Prince of Uglich from 1261 to 1285

Vladimir Konstantinovich (Владимир Константинович; 1214 – 27 December 1249) was Prince of Uglich from 1218 until his death in 1249.

==Reign==
Vladimir Konstantinovich was born in 1214. He was the youngest of the three sons of Konstantin Vsevolodovich, the grand prince of Vladimir and prince of Rostov. In 1218, just before his death, Konstantin divided his patrimony between his sons: Vasilko received Rostov and likely Beloozero, while Vsevolod received Yaroslavl. Vladimir, who was four, later received Uglich.

In 1218, he attended the consecration of the Sts. Boris and Gleb Church in Rostov. In 1228, he attended the ordination of Mitrofan as bishop in Vladimir. The same year, he participated in the campaign against the Mordvins. In 1231, he attended the consecration of the Assumption Cathedral in Rostov.

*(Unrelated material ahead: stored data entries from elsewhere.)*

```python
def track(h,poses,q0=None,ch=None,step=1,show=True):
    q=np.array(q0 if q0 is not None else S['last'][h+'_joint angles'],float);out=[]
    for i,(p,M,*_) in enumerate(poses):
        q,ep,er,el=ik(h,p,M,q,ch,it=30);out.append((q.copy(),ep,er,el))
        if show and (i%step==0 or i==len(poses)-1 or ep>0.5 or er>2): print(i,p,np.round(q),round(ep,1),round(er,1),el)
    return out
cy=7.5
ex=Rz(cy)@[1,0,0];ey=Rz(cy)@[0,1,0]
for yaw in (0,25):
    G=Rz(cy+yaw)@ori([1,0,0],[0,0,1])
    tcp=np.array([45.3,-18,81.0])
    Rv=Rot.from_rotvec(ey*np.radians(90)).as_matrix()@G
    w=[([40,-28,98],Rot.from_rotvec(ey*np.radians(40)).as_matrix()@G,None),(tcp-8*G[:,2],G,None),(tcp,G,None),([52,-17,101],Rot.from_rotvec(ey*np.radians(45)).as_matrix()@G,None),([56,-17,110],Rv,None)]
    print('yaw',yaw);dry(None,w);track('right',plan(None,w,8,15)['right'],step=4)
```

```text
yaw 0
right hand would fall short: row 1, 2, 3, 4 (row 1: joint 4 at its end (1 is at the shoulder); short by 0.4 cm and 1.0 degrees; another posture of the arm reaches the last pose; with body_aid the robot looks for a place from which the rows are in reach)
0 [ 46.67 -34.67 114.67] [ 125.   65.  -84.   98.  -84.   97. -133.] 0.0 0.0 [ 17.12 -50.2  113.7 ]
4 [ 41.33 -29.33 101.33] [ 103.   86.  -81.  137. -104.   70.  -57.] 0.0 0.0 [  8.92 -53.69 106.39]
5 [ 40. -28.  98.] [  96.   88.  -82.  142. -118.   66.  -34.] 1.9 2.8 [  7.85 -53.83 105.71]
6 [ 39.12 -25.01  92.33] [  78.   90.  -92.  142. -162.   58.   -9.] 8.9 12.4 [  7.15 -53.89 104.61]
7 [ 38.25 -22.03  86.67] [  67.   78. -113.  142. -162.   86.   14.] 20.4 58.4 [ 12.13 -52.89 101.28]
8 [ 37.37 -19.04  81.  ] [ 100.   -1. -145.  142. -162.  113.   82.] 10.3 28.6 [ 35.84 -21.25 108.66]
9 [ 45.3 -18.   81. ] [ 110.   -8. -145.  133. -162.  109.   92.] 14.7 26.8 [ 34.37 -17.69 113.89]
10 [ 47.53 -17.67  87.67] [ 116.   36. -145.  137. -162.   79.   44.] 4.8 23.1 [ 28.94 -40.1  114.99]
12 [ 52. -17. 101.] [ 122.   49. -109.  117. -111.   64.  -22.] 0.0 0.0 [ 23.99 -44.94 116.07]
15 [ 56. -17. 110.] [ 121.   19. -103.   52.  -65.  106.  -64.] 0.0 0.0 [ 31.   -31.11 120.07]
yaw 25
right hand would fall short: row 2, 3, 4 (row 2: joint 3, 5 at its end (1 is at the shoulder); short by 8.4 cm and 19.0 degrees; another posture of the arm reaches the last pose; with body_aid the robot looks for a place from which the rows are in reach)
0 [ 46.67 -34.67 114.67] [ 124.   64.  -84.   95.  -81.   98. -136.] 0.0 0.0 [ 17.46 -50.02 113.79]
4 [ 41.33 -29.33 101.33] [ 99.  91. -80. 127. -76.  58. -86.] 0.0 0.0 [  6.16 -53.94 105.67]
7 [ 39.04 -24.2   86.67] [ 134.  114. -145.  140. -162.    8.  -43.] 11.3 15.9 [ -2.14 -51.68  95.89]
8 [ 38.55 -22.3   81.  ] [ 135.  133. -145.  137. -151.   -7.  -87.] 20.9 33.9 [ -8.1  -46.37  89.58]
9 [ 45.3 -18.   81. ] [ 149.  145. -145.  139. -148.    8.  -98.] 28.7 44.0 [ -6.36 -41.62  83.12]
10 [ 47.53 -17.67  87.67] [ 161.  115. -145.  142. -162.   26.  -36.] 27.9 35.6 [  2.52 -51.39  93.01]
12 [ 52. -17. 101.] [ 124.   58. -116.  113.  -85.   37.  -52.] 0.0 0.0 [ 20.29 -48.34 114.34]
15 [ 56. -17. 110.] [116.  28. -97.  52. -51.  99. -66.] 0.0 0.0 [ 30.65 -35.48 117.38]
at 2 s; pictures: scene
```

In 1238, he participated in the battle of the Sit River during the Mongol conquest; he survived, and in 1244, he visited Batu Khan and was confirmed as prince of Uglich. On 27 December 1249, he died in Vladimir. His body was taken to Uglich with the presence of his cousin Alexander Nevsky. As he predeceased Sviatoslav, his children were barred from the grand princely title, according to traditional succession practices.

==Family==
In 1232, he married Nadezhda Ingvarevna (d. 1278), a princess of Ryazan. They had two sons: Andrey and Roman, princes of Uglich.

==Sources==
- Boguslavsky, Vladimir V. (2001). "Славянская энциклопедия. Киевская Русь — Московия. Т. 1: А–М"
- Feldbrugge, Ferdinand J. M. (2017). "A History of Russian Law: From Ancient Times to the Council Code (Ulozhenie) of Tsar Aleksei Mikhailovich of 1649"
- Fennell, John L. I. (2014). "The Crisis of Medieval Russia 1200-1304"
- Fennell, John L. I. (2023). "The Emergence of Moscow, 1304–1359"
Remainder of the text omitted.